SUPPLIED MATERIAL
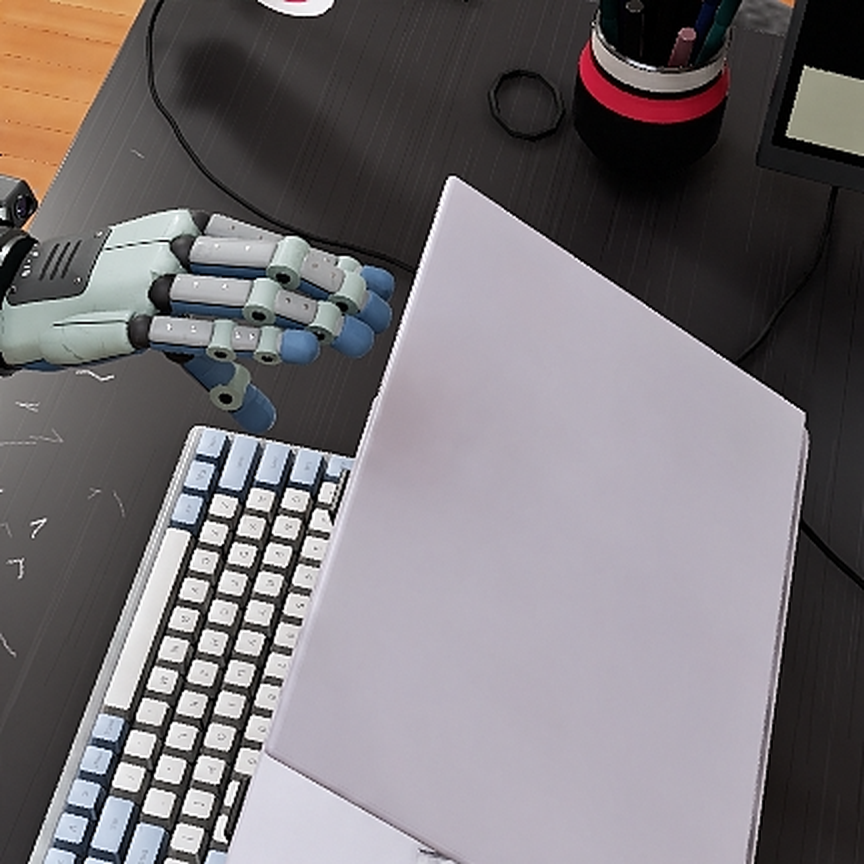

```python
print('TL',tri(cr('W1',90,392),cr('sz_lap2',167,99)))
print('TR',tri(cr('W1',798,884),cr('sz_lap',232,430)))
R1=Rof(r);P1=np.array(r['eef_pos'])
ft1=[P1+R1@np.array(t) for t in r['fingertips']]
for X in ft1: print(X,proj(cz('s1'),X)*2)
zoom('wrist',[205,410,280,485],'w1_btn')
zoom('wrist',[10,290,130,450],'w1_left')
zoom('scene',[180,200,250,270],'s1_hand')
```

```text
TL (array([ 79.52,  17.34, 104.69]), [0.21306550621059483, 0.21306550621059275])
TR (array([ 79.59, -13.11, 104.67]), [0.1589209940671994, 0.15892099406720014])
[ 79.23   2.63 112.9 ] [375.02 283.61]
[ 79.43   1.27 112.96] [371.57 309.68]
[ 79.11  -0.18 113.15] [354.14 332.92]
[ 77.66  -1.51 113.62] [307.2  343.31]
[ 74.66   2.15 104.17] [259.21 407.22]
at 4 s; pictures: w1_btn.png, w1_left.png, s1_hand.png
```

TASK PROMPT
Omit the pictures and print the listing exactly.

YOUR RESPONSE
```python
print('TL',tri(cr('W1',90,392),cr('sz_lap2',167,99)))
print('TR',tri(cr('W1',798,884),cr('sz_lap',232,430)))
R1=Rof(r);P1=np.array(r['eef_pos'])
ft1=[P1+R1@np.array(t) for t in r['fingertips']]
for X in ft1: print(X,proj(cz('s1'),X)*2)
zoom('wrist',[205,410,280,485],'w1_btn')
zoom('wrist',[10,290,130,450],'w1_left')
zoom('scene',[180,200,250,270],'s1_hand')
```

```text
TL (array([ 79.52,  17.34, 104.69]), [0.21306550621059483, 0.21306550621059275])
TR (array([ 79.59, -13.11, 104.67]), [0.1589209940671994, 0.15892099406720014])
[ 79.23   2.63 112.9 ] [375.02 283.61]
[ 79.43   1.27 112.96] [371.57 309.68]
[ 79.11  -0.18 113.15] [354.14 332.92]
[ 77.66  -1.51 113.62] [307.2  343.31]
[ 74.66   2.15 104.17] [259.21 407.22]
at 4 s; pictures: w1_btn.png, w1_left.png, s1_hand.png
```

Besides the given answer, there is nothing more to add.